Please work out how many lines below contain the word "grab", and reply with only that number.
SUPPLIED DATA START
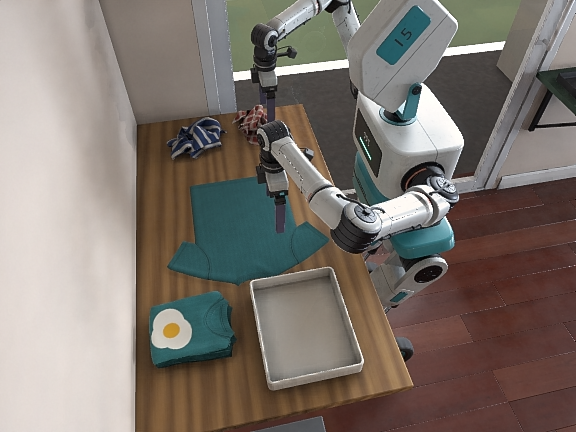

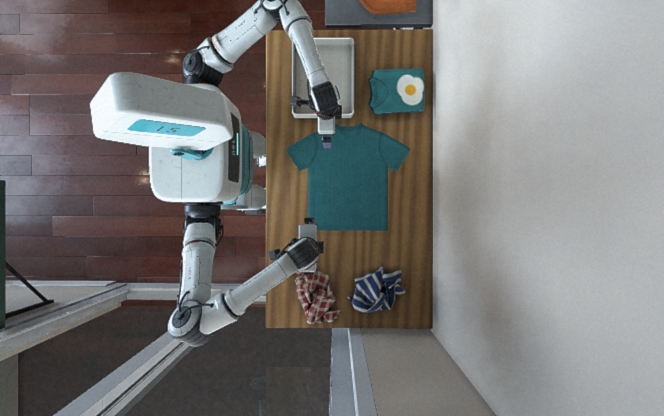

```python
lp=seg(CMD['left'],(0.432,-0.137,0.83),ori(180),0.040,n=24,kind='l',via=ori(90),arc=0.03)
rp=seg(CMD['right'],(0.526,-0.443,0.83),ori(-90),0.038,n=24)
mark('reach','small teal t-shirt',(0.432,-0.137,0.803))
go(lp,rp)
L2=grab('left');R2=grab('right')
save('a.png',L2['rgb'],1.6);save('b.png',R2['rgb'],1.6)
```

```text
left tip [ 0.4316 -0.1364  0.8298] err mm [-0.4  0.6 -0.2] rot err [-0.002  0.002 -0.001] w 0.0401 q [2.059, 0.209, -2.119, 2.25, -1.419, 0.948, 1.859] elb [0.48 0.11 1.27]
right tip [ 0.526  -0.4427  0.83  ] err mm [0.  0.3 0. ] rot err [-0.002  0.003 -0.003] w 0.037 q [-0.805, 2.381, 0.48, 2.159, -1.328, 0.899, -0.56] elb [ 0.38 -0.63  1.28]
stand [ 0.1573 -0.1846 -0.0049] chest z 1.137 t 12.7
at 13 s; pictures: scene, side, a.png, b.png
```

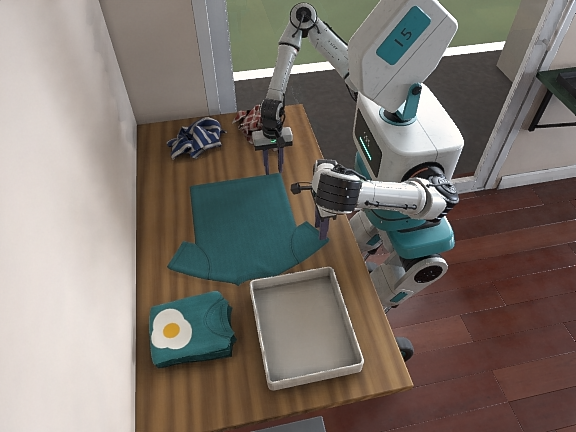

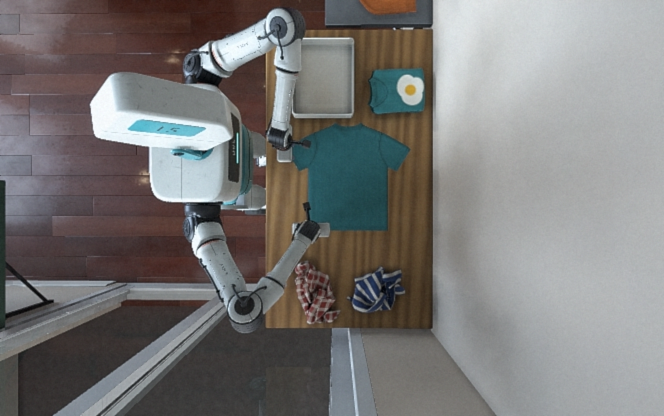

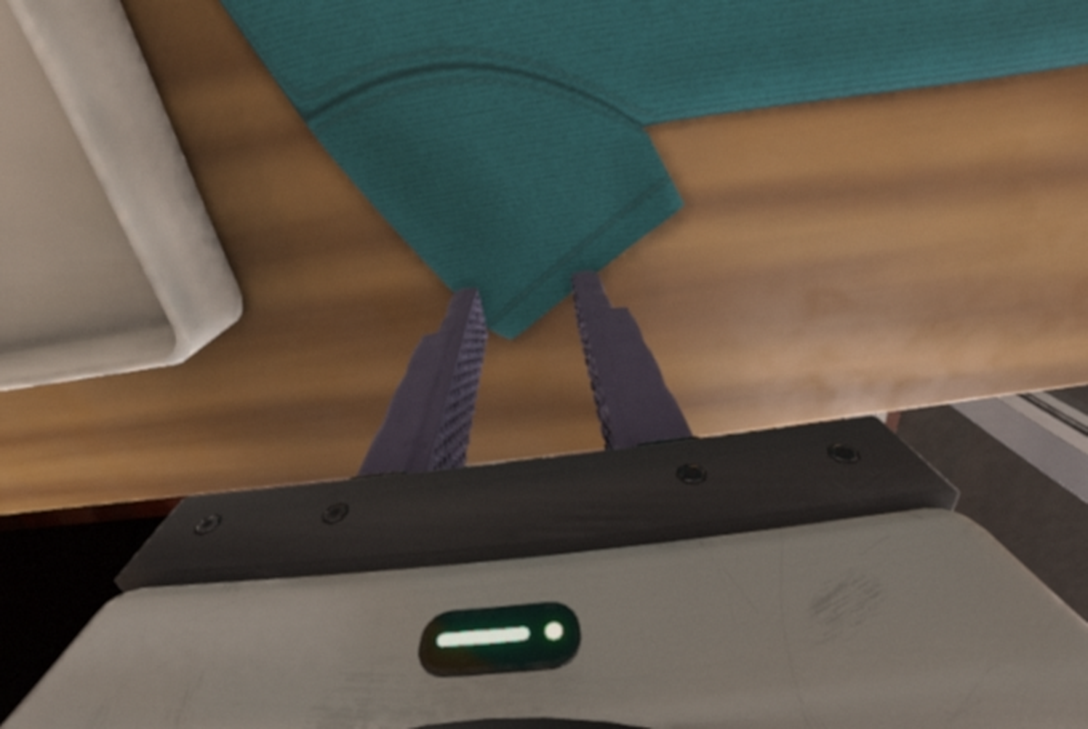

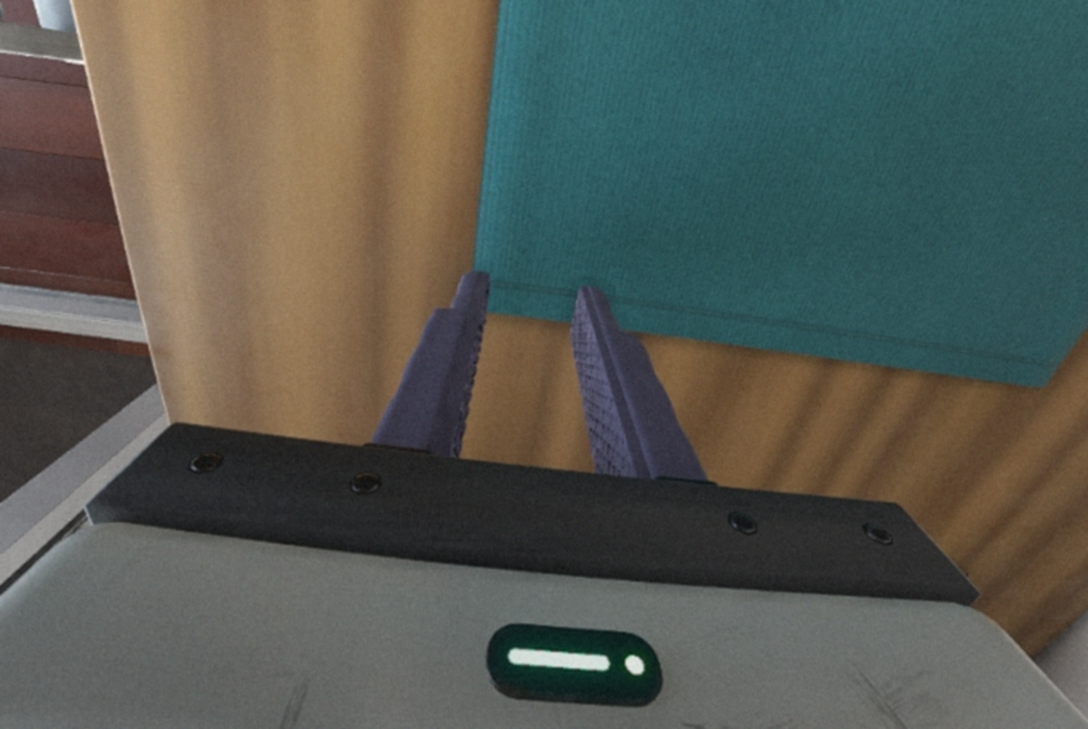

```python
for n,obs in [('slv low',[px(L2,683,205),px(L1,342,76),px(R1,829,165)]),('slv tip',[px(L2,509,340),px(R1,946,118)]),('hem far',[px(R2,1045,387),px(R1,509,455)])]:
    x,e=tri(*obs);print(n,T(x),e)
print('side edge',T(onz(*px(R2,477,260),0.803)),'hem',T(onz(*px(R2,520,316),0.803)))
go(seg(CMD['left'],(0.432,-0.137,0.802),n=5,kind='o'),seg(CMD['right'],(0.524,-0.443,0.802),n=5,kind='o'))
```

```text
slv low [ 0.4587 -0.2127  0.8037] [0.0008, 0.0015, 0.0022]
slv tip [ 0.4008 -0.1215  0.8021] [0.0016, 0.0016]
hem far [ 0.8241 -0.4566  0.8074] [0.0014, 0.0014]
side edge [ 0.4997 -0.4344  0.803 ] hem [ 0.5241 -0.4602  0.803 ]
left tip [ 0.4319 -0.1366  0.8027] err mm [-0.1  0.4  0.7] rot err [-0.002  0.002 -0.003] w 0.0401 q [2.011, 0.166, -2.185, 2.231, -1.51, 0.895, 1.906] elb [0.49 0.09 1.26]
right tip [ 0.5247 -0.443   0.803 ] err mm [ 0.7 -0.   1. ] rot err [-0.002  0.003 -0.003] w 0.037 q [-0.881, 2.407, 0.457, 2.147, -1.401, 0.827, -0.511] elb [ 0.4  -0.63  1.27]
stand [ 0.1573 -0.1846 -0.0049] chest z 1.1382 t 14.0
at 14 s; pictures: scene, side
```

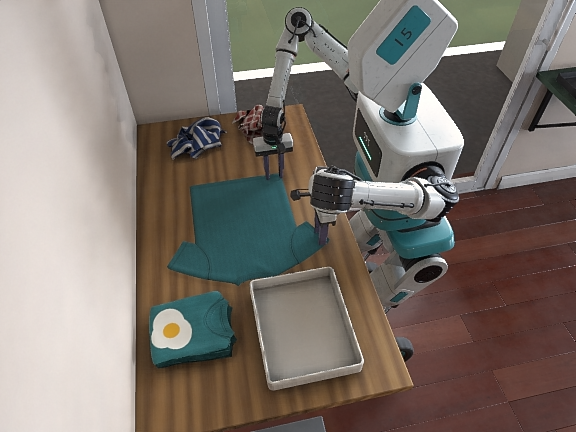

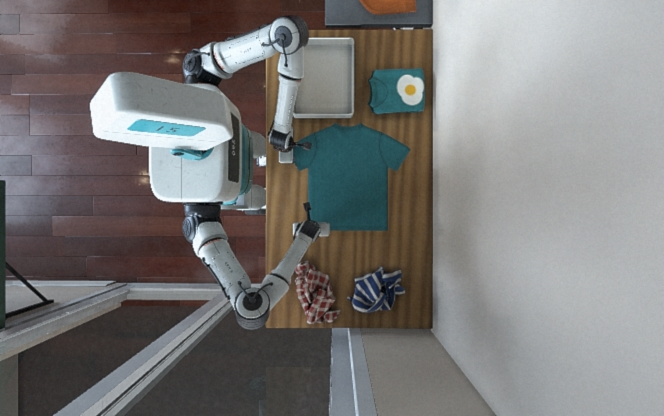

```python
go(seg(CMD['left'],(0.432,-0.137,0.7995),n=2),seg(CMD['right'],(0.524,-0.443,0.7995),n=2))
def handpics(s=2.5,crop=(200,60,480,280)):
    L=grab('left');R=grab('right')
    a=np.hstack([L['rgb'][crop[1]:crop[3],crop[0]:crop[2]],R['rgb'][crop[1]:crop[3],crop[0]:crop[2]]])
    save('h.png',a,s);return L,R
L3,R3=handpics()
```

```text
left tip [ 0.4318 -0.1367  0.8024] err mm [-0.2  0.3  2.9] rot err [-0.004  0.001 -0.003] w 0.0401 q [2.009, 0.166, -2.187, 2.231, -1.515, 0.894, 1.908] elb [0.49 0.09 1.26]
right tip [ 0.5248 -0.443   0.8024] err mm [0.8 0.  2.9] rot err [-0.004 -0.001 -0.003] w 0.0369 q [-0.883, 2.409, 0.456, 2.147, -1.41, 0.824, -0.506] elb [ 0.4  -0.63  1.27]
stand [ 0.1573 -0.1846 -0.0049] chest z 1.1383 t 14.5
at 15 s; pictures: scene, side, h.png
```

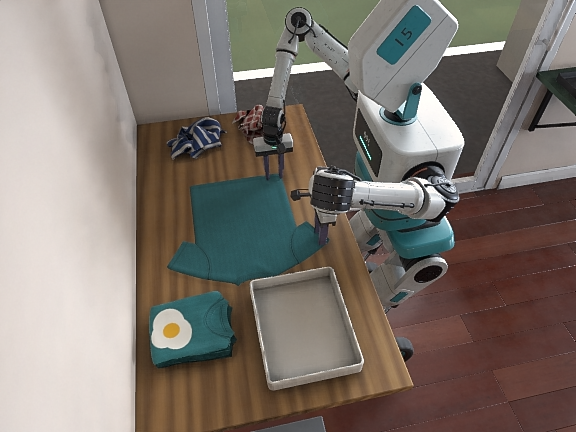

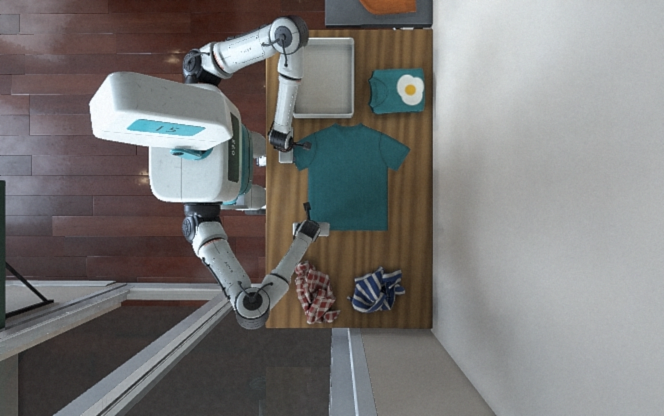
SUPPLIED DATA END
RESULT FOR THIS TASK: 2